Opera by An-Lun Huang ’86 MM receives world premiere in Tianjin
Yue Fei, the grand opera composed by An-Lun "Aaron" Huang ’86 MM in 1985, received its world premiere in the Tianjin Grand Theatre, China, on November 27, 2015. The work was Huang’s dissertation at Yale, and the premiere closed a thirty-year journey.
The four-act opera is based on the historical tragedy of the general Yue Fei in the Southern Song Dynasty (1127–1279). The performance, presented by the Tianjin Conservatory of Music, involved more than 300 performers. The Chinese magazine Opera featured the opera’s conductor, Maestro Xiao-Ying Zheng, on its cover; Maestro Zheng, to whom the opera is dedicated, led a concert performance of Yue Fei in 2013 and conducted the world premiere in November. Zheng is the former music director of the Central Opera House in Beijing, China.
A critic noted that “the composer’s outstanding ability to grasp the overall situation of the musical drama has made an excellent model for Chinese opera today." With the support of National Art Fund of China, there will be two more performances at Beijing's National Grand Theatre in June of 2016.
About An-Lun Huang
An-Lun Huang’s compositions have been widely performed around the world. It was with Huang's his Chinese Rhapsody No. 2 that Lang Lang won first prize in the International Tchaikovsky Youth Piano Competition in 1995. Along with his more that 40 symphonic compositions, his opera Yue Fei has been admired “as the master work of the modern Chinese opera.” His works have been chosen as the official final pieces of many music competitions, including the International Rubinstein Piano Competition in Israel. Numerous recordings and scores of his music have been published and released. More than 20 of his works have been chosen for the collections of China’s official music publishing project, “National Musical 100 Years.”
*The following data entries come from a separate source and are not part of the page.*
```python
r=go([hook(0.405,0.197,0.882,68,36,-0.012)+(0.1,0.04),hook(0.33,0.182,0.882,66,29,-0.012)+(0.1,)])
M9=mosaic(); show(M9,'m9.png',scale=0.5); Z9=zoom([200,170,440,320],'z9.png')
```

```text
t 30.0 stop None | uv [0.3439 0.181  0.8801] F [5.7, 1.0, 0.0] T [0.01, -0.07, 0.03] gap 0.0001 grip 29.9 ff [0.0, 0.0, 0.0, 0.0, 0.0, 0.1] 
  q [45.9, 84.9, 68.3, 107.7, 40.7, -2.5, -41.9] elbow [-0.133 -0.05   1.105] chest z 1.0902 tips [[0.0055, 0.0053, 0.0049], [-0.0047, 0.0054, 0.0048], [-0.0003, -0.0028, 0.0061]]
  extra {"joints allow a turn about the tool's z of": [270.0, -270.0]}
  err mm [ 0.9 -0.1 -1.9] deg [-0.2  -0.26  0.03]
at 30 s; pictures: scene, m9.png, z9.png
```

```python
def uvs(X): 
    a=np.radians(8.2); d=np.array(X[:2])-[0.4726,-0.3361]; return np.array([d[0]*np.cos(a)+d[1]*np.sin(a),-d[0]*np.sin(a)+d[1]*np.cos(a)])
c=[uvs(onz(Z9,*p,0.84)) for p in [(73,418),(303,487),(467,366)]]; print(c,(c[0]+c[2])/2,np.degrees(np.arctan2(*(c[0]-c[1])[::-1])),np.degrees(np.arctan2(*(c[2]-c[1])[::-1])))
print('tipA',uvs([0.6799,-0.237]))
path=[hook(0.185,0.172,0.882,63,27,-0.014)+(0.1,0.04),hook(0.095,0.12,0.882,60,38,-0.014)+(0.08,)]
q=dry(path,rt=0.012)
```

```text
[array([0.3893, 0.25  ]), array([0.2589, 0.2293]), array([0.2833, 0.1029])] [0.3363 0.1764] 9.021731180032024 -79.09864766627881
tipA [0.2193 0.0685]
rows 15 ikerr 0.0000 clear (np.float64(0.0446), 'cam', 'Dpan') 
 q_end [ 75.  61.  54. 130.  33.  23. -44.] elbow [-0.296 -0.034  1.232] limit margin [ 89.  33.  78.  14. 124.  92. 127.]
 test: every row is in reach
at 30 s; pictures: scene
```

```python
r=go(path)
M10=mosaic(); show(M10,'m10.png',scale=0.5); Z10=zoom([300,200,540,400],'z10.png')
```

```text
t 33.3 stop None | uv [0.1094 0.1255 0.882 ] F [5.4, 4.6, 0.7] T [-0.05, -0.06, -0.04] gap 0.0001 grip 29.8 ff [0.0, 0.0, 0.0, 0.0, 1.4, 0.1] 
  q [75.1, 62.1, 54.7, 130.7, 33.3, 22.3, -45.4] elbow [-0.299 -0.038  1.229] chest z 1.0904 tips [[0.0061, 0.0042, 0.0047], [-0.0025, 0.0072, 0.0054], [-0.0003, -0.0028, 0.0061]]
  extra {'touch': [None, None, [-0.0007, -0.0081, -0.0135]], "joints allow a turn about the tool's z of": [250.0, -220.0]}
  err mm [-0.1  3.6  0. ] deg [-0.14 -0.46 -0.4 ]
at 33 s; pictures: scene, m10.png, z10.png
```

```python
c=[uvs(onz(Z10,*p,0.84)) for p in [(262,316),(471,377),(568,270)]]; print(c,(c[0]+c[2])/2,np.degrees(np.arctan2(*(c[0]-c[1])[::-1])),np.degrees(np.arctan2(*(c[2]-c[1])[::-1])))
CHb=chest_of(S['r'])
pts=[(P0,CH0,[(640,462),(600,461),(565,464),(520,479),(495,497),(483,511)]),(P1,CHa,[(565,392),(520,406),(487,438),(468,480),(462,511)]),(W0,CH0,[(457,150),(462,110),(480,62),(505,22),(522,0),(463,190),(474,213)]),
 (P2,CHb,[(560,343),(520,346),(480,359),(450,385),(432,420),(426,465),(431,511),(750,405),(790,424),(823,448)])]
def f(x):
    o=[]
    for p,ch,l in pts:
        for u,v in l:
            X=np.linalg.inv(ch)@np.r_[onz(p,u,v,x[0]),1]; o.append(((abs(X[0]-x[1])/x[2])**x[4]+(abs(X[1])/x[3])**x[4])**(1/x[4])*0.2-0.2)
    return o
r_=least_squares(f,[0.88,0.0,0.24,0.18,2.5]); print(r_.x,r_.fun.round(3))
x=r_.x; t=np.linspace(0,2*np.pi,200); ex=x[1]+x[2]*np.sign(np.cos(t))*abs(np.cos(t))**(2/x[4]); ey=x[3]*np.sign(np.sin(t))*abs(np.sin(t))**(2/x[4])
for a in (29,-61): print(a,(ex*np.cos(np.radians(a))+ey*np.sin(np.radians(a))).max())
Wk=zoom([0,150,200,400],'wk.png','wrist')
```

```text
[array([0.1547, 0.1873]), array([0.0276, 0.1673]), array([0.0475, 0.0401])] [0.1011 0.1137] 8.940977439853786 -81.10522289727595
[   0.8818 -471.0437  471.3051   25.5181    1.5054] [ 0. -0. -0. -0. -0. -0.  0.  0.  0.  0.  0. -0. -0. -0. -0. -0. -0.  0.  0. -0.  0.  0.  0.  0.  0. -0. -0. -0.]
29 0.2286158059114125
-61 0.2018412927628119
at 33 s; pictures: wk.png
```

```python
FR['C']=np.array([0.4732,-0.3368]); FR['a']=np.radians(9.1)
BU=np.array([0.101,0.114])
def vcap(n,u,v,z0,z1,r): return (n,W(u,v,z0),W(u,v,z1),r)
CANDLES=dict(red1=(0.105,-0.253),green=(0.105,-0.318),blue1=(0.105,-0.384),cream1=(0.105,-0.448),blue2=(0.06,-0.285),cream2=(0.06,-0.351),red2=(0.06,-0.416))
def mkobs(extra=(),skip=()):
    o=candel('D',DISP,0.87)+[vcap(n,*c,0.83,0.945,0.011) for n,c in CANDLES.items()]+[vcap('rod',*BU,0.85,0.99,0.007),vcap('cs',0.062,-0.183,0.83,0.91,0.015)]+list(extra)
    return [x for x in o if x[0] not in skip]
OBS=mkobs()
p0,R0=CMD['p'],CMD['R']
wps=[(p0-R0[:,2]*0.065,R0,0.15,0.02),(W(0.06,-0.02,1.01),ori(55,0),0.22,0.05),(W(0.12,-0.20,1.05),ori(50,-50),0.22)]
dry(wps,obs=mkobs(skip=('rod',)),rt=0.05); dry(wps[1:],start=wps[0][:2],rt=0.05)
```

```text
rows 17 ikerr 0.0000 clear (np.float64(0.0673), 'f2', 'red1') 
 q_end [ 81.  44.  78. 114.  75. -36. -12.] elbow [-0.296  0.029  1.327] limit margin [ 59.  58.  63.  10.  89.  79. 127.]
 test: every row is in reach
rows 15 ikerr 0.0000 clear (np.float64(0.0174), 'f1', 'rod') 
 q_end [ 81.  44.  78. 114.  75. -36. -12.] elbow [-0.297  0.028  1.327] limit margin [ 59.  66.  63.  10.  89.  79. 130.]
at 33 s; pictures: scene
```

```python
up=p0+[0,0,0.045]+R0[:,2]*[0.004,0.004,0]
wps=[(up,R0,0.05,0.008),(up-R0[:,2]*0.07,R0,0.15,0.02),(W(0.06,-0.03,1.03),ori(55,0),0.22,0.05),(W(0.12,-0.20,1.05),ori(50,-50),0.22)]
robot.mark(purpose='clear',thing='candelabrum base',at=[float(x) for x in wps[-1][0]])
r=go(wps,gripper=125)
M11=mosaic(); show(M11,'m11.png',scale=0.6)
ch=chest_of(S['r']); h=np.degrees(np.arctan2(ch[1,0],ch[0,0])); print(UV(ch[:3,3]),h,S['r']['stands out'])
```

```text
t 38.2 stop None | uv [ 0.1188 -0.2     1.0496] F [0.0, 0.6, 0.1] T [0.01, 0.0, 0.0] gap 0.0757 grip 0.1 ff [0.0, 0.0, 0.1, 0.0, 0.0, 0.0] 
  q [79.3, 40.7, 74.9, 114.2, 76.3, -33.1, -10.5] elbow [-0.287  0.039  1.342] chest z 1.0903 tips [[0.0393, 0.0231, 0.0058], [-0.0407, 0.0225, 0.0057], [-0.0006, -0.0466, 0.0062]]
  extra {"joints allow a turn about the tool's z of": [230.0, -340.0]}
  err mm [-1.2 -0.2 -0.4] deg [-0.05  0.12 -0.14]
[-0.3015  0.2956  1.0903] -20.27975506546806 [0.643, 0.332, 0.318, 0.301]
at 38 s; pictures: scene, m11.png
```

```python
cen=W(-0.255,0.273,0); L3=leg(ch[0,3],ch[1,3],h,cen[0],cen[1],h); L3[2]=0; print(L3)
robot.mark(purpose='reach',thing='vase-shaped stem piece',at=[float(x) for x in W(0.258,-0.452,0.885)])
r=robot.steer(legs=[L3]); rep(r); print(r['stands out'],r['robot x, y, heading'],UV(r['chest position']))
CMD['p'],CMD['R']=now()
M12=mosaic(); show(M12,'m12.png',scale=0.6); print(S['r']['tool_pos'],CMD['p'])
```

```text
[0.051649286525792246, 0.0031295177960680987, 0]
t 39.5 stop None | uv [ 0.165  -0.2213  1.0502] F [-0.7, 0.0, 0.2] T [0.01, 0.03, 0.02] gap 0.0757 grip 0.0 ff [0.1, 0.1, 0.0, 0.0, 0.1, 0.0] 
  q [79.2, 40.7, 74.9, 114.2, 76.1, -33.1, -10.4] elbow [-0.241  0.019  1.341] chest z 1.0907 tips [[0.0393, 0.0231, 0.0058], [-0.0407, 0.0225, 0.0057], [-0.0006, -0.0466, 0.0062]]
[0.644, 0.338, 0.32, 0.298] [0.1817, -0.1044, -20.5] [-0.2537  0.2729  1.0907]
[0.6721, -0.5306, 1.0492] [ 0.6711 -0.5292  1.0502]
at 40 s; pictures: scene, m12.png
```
The winner of the New Pioneer Arts Award of Canada (2004), Huang is also the composer-in-residence of the Shenzhen Symphony in China. As the composer-in-residence of the Central Opera House of China, he became a member of the China Musician’s Association in 1979. He has recently been invited as a guest professor to several universities and to the Tianjin Conservatory of Music in China.
Huang studied with Martin Bresnick and Jacob Druckman at Yale. His father, the conductor Huang Fei-li, studied with Hindemith at Yale in the early 1950s.